Tobias hat im Internet noch ein weiteres Ausflugsziel herausgefunden. Undzwar der Felsen der "Aphrodite", dort wo sie angeblich geboren wurde. In Zypern ist einfach überall Urlaubsfeeling. Du fährst auf der Schnellstraße Stadtauswärts, doch mit dem ständigen Blick aufs Meer und der immer entgegen strahlenden Sonne fühlst du dich, als ob du auf geradem Weg zur Surfschule fährst :) Jede Kurve eröffnet einen neuen fantastischen Blick auf Felslandschaften, Klippen und einsamen Stränden.
Rock of Aphrodite
Wir sind die ersten auf dem Besucherparkplatz und auch die ersten, die in dem kleinen Kiosk heute etwas kaufen. (Eine Flasche Wasser und einen kleinen Traumfänger). Der Blick auf die Felsen und das extrem blaue Wasser ergeben eine tolle Mischung. Ein paar Zyprioten sind zum morgendlichen Schwimmen gekommen. Auch wir lassen uns keine Gelegenheit entgehen, ins Meer zu springen. Den Badeanzug haben wir schon seit Tagen immer in der Handtasche dabei.
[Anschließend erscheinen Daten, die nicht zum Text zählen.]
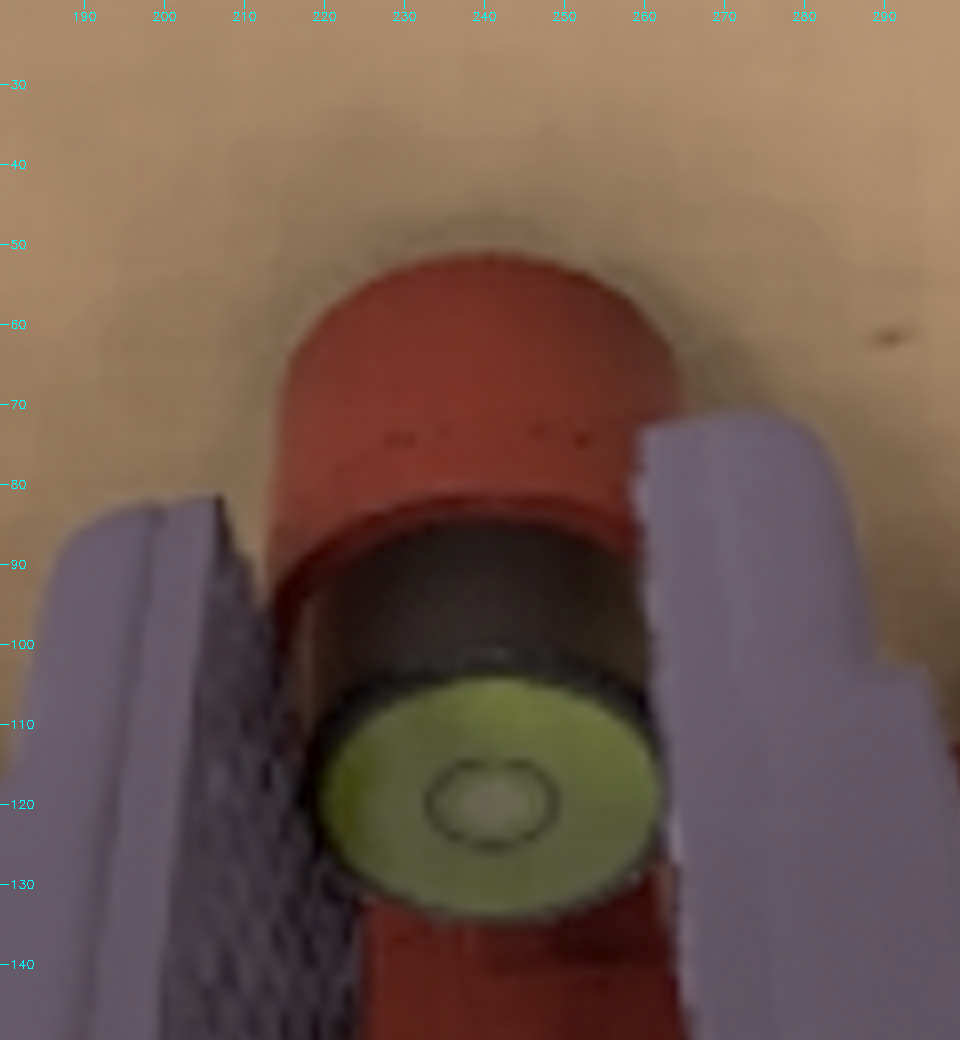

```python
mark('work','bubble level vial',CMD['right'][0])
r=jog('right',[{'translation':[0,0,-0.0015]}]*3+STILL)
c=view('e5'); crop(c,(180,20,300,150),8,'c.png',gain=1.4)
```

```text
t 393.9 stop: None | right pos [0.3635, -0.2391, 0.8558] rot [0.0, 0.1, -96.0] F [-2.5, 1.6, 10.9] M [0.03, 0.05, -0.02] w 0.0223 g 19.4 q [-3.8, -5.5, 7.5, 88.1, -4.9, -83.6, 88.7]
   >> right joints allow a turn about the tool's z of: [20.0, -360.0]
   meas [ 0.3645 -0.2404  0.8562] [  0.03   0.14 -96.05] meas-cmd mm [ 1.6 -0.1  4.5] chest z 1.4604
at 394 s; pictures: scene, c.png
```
Der Plan war jetzt eigentlich weiter bis nach Nicosia, der Haupstadt von Zypern, zu fahren. Auf der anderen Seite haben wir auf dem Weg zum Aphrodite-Rock so viele tolle Ecken entdeckt, wo wir gerne nochmal anhalten würden. Beides schaffen wir nicht. Was ihr noch nicht wisst: Zu diesem Zeitpunkt haben wir schon entschieden, dass wir über Weihnachten nochmal hierher fliegen....:) Deshalb entscheiden wir uns für eine spontane Planänderung und verschieben "Nicosia". Statdessen halten wir überall an, wo es einladend ausschaut. Klettern über eine kleine Anhöhe, entdecken weitere Strände, essen Eis am Straßenrand.
Paphos bei Nacht
Zurück in Paphos lassen wir den Urlaub ausklingen, so wie er angefangen hat. Mit einem Spaziergang durch die Stadt. Diesmal im dunkeln, was auch unglaublich schön und gemütlich und sich irgendwie weihnachtlich anfühlt. Wieder fällt uns auf: Leider haben die meisten Geschäfte schon zu.
Am nächsten Morgen geht es viel zu früh zurück nach Amman. Als wir zum Flughafen starten wollen, springt der Motor nicht an. Ein Alptraum für jeden Flugreisenden. Zumal wir aufgrund der Uhrzeit keinen Puffer eingebaut haben, um lieber länger zu schlafen. Glücklicherweise schafft Tobias es mit ein paar Tricks und im vierten Anlauf dann doch noch. Die nächste Challenge erwartet uns an der Tankstelle. Da diese noch geschlossen hat, muss man am Schalter zahlen. Wir und auch ein Pärchen aus den Niederlande stellen uns aber irgendwie zu doof an, und wir rennen alle hektisch hin und her und tauschen unsere Tipps aus. Na jedenfalls sind irgendwann alle Autos voll getankt und wir fahren weiter zum Flughafen.
Fazit der Reise: In einer Stunde Flug zurück in die EU und irgendwie auch nicht. Zypern ist eine fantastische Insel und ein spannendes Reiseziel. Eine geteilte Insel, durch die bis heute eine Mauer durch die Hauptstadt geht, die die Republik Zypern von Nordzypern trennt. Letzteres gehört zu Türkei, ersteres ist unabhängig. Eine Insel, die politisch zu Europa gehört und geographisch im Orient liegt und deshalb bis heute Subjekt eines strategischen Tauziehens ist. Eine Bevölkerung, die viele Identitätsfragen hat. Im Gyros-Restaurant gibt es stets zwei Wahlmöglichkeiten: Griechischer Gyros oder Zypriotischer Gyros. In so vielen Bereichen spürbar. Nicht nur beim Essen, wo griechisches Essen mit orientalischen Gewürzen abgeschmeckt wird. Hin- und her gerissen zwischen dem Ein und dem Anderen.